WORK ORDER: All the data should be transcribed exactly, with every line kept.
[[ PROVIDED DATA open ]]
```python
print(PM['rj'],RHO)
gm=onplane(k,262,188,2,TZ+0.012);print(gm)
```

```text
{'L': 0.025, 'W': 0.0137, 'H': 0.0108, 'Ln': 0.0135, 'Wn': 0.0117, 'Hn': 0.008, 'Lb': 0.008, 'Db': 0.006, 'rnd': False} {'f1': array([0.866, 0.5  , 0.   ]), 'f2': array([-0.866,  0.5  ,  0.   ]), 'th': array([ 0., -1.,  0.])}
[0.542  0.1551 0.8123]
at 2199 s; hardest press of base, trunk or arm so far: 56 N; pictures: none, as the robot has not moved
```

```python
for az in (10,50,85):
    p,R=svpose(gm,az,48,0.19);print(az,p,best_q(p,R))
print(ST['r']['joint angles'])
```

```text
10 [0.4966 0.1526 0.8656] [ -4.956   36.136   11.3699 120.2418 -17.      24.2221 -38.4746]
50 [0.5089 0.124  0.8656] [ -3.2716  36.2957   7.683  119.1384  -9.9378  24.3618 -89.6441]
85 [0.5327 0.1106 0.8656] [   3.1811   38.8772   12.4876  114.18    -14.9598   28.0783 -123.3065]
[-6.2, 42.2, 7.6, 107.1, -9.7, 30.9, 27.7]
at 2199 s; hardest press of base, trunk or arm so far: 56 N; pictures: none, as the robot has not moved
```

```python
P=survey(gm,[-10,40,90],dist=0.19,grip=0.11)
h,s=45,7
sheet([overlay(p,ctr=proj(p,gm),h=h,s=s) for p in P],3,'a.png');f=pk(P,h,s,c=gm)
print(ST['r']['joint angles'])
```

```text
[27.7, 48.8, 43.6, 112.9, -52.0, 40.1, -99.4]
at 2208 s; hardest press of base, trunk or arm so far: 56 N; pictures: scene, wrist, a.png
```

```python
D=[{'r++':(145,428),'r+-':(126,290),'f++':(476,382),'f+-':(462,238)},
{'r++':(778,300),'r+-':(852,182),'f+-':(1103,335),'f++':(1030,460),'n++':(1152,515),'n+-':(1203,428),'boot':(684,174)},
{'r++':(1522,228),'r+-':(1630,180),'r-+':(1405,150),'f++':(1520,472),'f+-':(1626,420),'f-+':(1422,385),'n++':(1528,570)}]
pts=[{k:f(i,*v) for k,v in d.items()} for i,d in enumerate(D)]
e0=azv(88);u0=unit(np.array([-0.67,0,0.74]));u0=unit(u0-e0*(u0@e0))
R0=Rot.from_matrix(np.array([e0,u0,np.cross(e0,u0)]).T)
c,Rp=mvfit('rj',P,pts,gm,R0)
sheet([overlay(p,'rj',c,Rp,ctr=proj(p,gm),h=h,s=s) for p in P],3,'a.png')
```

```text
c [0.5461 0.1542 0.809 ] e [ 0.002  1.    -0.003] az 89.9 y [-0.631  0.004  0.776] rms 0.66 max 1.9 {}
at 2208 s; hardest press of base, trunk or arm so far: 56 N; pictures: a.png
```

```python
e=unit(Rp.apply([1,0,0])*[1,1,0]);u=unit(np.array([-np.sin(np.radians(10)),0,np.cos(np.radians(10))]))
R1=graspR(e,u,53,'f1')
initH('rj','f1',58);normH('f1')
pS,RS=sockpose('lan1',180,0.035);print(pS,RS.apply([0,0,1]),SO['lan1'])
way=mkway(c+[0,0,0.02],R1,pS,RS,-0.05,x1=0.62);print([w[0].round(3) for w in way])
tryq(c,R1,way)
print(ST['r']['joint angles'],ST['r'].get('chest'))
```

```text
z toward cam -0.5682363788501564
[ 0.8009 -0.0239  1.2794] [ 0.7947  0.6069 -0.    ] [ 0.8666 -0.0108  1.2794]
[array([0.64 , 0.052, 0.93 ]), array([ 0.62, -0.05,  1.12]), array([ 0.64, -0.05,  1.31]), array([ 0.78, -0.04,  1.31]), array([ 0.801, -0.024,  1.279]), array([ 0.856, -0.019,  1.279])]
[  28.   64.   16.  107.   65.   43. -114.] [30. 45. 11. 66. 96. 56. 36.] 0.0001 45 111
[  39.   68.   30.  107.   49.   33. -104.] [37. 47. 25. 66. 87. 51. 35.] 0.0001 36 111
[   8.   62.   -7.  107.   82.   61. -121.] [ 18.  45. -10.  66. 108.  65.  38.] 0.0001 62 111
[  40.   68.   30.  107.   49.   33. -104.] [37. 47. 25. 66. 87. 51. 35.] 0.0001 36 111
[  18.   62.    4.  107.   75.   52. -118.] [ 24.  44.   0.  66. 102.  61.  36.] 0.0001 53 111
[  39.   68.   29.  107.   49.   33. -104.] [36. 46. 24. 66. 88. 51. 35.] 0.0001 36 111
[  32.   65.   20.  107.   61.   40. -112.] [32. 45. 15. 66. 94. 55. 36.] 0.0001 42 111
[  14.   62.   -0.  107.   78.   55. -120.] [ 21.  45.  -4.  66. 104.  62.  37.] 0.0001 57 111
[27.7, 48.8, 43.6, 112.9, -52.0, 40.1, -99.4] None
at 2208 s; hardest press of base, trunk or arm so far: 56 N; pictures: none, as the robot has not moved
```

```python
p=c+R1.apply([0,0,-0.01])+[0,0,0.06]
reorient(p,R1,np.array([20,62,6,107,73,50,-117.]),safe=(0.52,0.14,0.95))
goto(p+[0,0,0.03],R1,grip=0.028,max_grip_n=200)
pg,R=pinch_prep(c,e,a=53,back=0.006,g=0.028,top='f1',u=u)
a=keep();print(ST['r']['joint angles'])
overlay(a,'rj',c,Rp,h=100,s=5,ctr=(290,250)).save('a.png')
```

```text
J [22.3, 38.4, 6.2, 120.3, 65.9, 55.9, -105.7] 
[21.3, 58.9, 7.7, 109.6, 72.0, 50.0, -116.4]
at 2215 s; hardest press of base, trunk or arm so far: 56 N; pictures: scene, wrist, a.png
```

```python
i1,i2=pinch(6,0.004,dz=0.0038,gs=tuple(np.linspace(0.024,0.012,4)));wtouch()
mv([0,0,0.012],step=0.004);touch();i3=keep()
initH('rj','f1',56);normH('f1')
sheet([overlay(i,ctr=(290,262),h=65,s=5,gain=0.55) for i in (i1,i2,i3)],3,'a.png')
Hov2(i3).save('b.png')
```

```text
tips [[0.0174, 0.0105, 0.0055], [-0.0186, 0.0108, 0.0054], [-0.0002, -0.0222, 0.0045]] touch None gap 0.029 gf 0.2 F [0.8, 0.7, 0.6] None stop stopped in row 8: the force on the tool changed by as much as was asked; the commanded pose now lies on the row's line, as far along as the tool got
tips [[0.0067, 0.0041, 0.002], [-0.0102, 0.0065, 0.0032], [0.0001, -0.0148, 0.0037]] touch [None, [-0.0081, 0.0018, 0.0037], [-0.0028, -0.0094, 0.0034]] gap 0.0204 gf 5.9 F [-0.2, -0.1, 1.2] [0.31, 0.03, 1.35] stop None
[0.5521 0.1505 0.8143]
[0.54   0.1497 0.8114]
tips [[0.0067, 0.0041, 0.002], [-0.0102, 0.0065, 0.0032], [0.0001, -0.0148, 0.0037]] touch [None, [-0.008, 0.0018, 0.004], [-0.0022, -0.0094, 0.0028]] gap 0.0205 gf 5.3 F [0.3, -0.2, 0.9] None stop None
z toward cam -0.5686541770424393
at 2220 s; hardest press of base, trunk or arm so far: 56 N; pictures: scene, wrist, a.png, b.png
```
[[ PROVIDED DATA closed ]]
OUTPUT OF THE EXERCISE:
```python
print(PM['rj'],RHO)
gm=onplane(k,262,188,2,TZ+0.012);print(gm)
```

```text
{'L': 0.025, 'W': 0.0137, 'H': 0.0108, 'Ln': 0.0135, 'Wn': 0.0117, 'Hn': 0.008, 'Lb': 0.008, 'Db': 0.006, 'rnd': False} {'f1': array([0.866, 0.5  , 0.   ]), 'f2': array([-0.866,  0.5  ,  0.   ]), 'th': array([ 0., -1.,  0.])}
[0.542  0.1551 0.8123]
at 2199 s; hardest press of base, trunk or arm so far: 56 N; pictures: none, as the robot has not moved
```

```python
for az in (10,50,85):
    p,R=svpose(gm,az,48,0.19);print(az,p,best_q(p,R))
print(ST['r']['joint angles'])
```

```text
10 [0.4966 0.1526 0.8656] [ -4.956   36.136   11.3699 120.2418 -17.      24.2221 -38.4746]
50 [0.5089 0.124  0.8656] [ -3.2716  36.2957   7.683  119.1384  -9.9378  24.3618 -89.6441]
85 [0.5327 0.1106 0.8656] [   3.1811   38.8772   12.4876  114.18    -14.9598   28.0783 -123.3065]
[-6.2, 42.2, 7.6, 107.1, -9.7, 30.9, 27.7]
at 2199 s; hardest press of base, trunk or arm so far: 56 N; pictures: none, as the robot has not moved
```

```python
P=survey(gm,[-10,40,90],dist=0.19,grip=0.11)
h,s=45,7
sheet([overlay(p,ctr=proj(p,gm),h=h,s=s) for p in P],3,'a.png');f=pk(P,h,s,c=gm)
print(ST['r']['joint angles'])
```

```text
[27.7, 48.8, 43.6, 112.9, -52.0, 40.1, -99.4]
at 2208 s; hardest press of base, trunk or arm so far: 56 N; pictures: scene, wrist, a.png
```

```python
D=[{'r++':(145,428),'r+-':(126,290),'f++':(476,382),'f+-':(462,238)},
{'r++':(778,300),'r+-':(852,182),'f+-':(1103,335),'f++':(1030,460),'n++':(1152,515),'n+-':(1203,428),'boot':(684,174)},
{'r++':(1522,228),'r+-':(1630,180),'r-+':(1405,150),'f++':(1520,472),'f+-':(1626,420),'f-+':(1422,385),'n++':(1528,570)}]
pts=[{k:f(i,*v) for k,v in d.items()} for i,d in enumerate(D)]
e0=azv(88);u0=unit(np.array([-0.67,0,0.74]));u0=unit(u0-e0*(u0@e0))
R0=Rot.from_matrix(np.array([e0,u0,np.cross(e0,u0)]).T)
c,Rp=mvfit('rj',P,pts,gm,R0)
sheet([overlay(p,'rj',c,Rp,ctr=proj(p,gm),h=h,s=s) for p in P],3,'a.png')
```

```text
c [0.5461 0.1542 0.809 ] e [ 0.002  1.    -0.003] az 89.9 y [-0.631  0.004  0.776] rms 0.66 max 1.9 {}
at 2208 s; hardest press of base, trunk or arm so far: 56 N; pictures: a.png
```

```python
e=unit(Rp.apply([1,0,0])*[1,1,0]);u=unit(np.array([-np.sin(np.radians(10)),0,np.cos(np.radians(10))]))
R1=graspR(e,u,53,'f1')
initH('rj','f1',58);normH('f1')
pS,RS=sockpose('lan1',180,0.035);print(pS,RS.apply([0,0,1]),SO['lan1'])
way=mkway(c+[0,0,0.02],R1,pS,RS,-0.05,x1=0.62);print([w[0].round(3) for w in way])
tryq(c,R1,way)
print(ST['r']['joint angles'],ST['r'].get('chest'))
```

```text
z toward cam -0.5682363788501564
[ 0.8009 -0.0239  1.2794] [ 0.7947  0.6069 -0.    ] [ 0.8666 -0.0108  1.2794]
[array([0.64 , 0.052, 0.93 ]), array([ 0.62, -0.05,  1.12]), array([ 0.64, -0.05,  1.31]), array([ 0.78, -0.04,  1.31]), array([ 0.801, -0.024,  1.279]), array([ 0.856, -0.019,  1.279])]
[  28.   64.   16.  107.   65.   43. -114.] [30. 45. 11. 66. 96. 56. 36.] 0.0001 45 111
[  39.   68.   30.  107.   49.   33. -104.] [37. 47. 25. 66. 87. 51. 35.] 0.0001 36 111
[   8.   62.   -7.  107.   82.   61. -121.] [ 18.  45. -10.  66. 108.  65.  38.] 0.0001 62 111
[  40.   68.   30.  107.   49.   33. -104.] [37. 47. 25. 66. 87. 51. 35.] 0.0001 36 111
[  18.   62.    4.  107.   75.   52. -118.] [ 24.  44.   0.  66. 102.  61.  36.] 0.0001 53 111
[  39.   68.   29.  107.   49.   33. -104.] [36. 46. 24. 66. 88. 51. 35.] 0.0001 36 111
[  32.   65.   20.  107.   61.   40. -112.] [32. 45. 15. 66. 94. 55. 36.] 0.0001 42 111
[  14.   62.   -0.  107.   78.   55. -120.] [ 21.  45.  -4.  66. 104.  62.  37.] 0.0001 57 111
[27.7, 48.8, 43.6, 112.9, -52.0, 40.1, -99.4] None
at 2208 s; hardest press of base, trunk or arm so far: 56 N; pictures: none, as the robot has not moved
```

```python
p=c+R1.apply([0,0,-0.01])+[0,0,0.06]
reorient(p,R1,np.array([20,62,6,107,73,50,-117.]),safe=(0.52,0.14,0.95))
goto(p+[0,0,0.03],R1,grip=0.028,max_grip_n=200)
pg,R=pinch_prep(c,e,a=53,back=0.006,g=0.028,top='f1',u=u)
a=keep();print(ST['r']['joint angles'])
overlay(a,'rj',c,Rp,h=100,s=5,ctr=(290,250)).save('a.png')
```

```text
J [22.3, 38.4, 6.2, 120.3, 65.9, 55.9, -105.7] 
[21.3, 58.9, 7.7, 109.6, 72.0, 50.0, -116.4]
at 2215 s; hardest press of base, trunk or arm so far: 56 N; pictures: scene, wrist, a.png
```

```python
i1,i2=pinch(6,0.004,dz=0.0038,gs=tuple(np.linspace(0.024,0.012,4)));wtouch()
mv([0,0,0.012],step=0.004);touch();i3=keep()
initH('rj','f1',56);normH('f1')
sheet([overlay(i,ctr=(290,262),h=65,s=5,gain=0.55) for i in (i1,i2,i3)],3,'a.png')
Hov2(i3).save('b.png')
```

```text
tips [[0.0174, 0.0105, 0.0055], [-0.0186, 0.0108, 0.0054], [-0.0002, -0.0222, 0.0045]] touch None gap 0.029 gf 0.2 F [0.8, 0.7, 0.6] None stop stopped in row 8: the force on the tool changed by as much as was asked; the commanded pose now lies on the row's line, as far along as the tool got
tips [[0.0067, 0.0041, 0.002], [-0.0102, 0.0065, 0.0032], [0.0001, -0.0148, 0.0037]] touch [None, [-0.0081, 0.0018, 0.0037], [-0.0028, -0.0094, 0.0034]] gap 0.0204 gf 5.9 F [-0.2, -0.1, 1.2] [0.31, 0.03, 1.35] stop None
[0.5521 0.1505 0.8143]
[0.54   0.1497 0.8114]
tips [[0.0067, 0.0041, 0.002], [-0.0102, 0.0065, 0.0032], [0.0001, -0.0148, 0.0037]] touch [None, [-0.008, 0.0018, 0.004], [-0.0022, -0.0094, 0.0028]] gap 0.0205 gf 5.3 F [0.3, -0.2, 0.9] None stop None
z toward cam -0.5686541770424393
at 2220 s; hardest press of base, trunk or arm so far: 56 N; pictures: scene, wrist, a.png, b.png
```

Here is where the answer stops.